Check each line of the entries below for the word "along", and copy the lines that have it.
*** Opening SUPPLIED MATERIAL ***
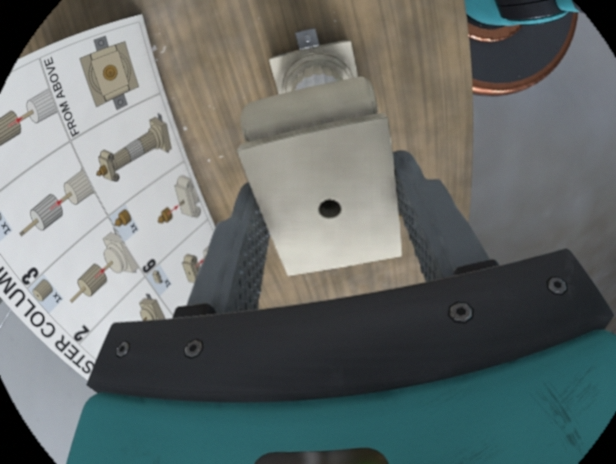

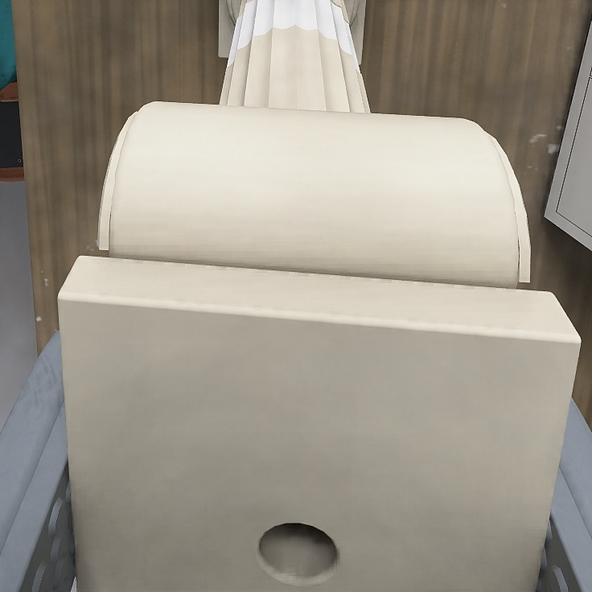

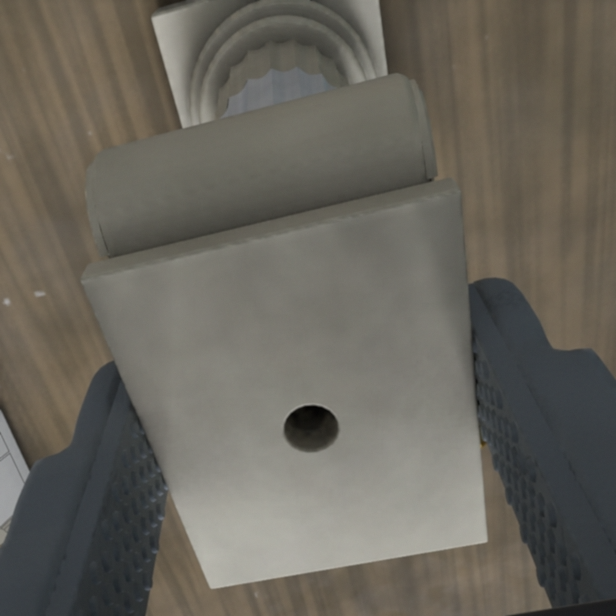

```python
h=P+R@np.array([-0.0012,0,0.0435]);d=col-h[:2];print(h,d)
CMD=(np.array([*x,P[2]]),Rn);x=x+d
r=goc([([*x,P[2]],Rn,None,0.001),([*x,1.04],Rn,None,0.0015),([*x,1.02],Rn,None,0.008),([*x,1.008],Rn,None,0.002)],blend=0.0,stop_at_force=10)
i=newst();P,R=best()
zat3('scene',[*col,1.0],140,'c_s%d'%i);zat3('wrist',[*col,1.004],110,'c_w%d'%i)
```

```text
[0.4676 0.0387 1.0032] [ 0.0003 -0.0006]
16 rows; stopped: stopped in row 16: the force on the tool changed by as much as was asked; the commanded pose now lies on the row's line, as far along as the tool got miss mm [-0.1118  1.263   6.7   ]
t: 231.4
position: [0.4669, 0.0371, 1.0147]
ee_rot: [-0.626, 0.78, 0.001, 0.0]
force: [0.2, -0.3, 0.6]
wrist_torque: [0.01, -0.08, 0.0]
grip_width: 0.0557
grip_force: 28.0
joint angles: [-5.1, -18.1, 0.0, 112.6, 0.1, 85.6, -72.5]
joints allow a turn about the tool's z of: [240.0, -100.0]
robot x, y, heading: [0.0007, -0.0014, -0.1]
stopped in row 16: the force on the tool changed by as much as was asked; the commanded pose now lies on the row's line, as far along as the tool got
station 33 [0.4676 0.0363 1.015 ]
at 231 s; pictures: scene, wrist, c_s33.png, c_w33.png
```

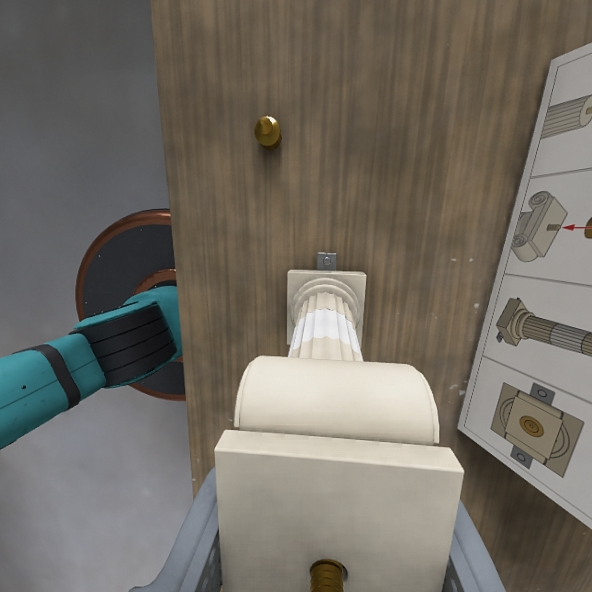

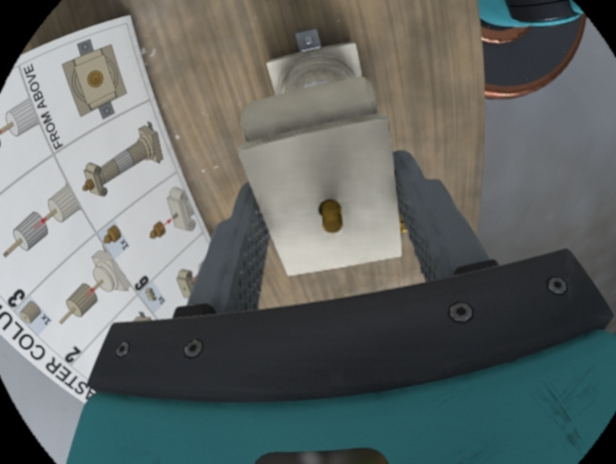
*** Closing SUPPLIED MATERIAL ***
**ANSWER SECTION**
16 rows; stopped: stopped in row 16: the force on the tool changed by as much as was asked; the commanded pose now lies on the row's line, as far along as the tool got miss mm [-0.1118  1.263   6.7   ]
stopped in row 16: the force on the tool changed by as much as was asked; the commanded pose now lies on the row's line, as far along as the tool got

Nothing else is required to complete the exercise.